Pour les salariés en CDD, en mission de contrat ou à temps très partiel, la loi a prévu une aide de l’employeur, le « versement santé ». Cette aide permet au salarié de cotiser individuellement à une complémentaire santé responsable. Son montant dépend de la contribution mensuelle pour la couverture collective versée par l’entreprise pour les autres salariés. Si cela ne peut être déterminé, le montant de référence est fixé à 15 €.

 

Panier de soin minimal DE LA COMPLÉMENTAIRE SANTÉ

Le contrat négocié par l’entreprise auprès de l’assureur doit comporter, au minimum, les garanties suivantes :

  • remboursement intégral du ticket modérateur pour les consultations, actes et prestations remboursées par l’Assurance maladie.
  • remboursement du forfait journalier hospitalier sans limitation de durée
  • frais dentaires à hauteur de 125 % du tarif conventionnel
  • frais d’optique forfaitaire minimum de 100 € par période de deux ans (un an pour les enfants ou quand  la vue évolue).

 

Que risque une entreprise qui ne souscrit pas À la complÉmentaire santÉ ?
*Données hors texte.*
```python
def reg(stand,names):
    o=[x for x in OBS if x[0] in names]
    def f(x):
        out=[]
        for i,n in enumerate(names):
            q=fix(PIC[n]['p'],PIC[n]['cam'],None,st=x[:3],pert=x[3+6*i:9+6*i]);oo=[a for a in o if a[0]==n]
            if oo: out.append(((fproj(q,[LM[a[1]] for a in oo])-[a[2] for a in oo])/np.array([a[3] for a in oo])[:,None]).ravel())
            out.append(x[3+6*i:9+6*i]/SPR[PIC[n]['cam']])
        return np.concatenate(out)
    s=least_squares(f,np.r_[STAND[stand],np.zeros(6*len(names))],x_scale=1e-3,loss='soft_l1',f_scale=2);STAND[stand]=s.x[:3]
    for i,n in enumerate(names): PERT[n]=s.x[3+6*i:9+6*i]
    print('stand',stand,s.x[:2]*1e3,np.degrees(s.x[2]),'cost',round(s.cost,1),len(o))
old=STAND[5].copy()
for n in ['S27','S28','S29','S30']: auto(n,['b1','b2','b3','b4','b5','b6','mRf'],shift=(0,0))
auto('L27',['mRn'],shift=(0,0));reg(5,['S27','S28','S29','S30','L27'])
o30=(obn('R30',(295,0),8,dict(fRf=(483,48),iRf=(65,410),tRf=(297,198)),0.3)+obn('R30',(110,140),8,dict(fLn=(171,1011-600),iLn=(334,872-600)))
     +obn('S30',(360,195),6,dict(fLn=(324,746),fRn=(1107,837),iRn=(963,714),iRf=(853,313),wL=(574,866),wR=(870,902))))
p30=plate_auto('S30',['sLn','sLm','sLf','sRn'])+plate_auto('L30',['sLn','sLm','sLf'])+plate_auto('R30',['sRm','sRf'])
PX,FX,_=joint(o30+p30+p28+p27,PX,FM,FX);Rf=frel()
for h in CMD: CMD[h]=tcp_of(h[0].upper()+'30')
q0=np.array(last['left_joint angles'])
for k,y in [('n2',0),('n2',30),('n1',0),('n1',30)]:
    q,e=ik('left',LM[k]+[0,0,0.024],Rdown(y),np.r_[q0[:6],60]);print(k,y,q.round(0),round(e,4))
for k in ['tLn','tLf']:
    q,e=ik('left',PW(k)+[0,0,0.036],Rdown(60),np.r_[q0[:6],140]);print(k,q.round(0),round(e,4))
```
Il n’y a pas de texte qui définisse de sanctions. Cependant le salarié pourra assigner son employeur devant les Prud’hommes. Un salarié sans complémentaire santé qui devrait, par exemple, assumer de lourds frais médicaux, pourrait demander dédommagement à son employeur. De même, au moment de la rupture de son contrat de travail, un salarié peut faire valoir qu’il aurait dû bénéficier de la complémentaire santé pendant qu’il travaillait. Il aurait ainsi profité de son maintien gratuit pendant sa période de chômage au titre de la portabilité.

 

La portabilité de la complÉmentaire santÉ

La portabilité est la possibilité de continuer à bénéficier des prestations santé de la mutuelle d’entreprise pendant un an. Plusieurs conditions à cela :

  • il faut qu’il y ait rupture de contrat (faute lourde mise à part),
  • que la cessation d’activité soit prise en charge par l’Assurance chômage,
  • que le salarié ait travaillé au moins un mois entier chez cet employeur et ait adhéré à la couverture complémentaire santé de l’entreprise.

La personne doit fournir à l’assureur la notification de prise en charge de Pôle emploi. Elle continue à bénéficier de cette complémentaire santé pendant le temps de sa période d’indemnisation, dans la limite de la durée du ou des derniers contrats de travail chez cet employeur.

Un décret organise, à partir du 1er juillet 2017, le plafonnement progressif des tarifs, échelonné sur trois ans, pour les retraités qui souhaitent conserver leur mutuelle d’entreprise.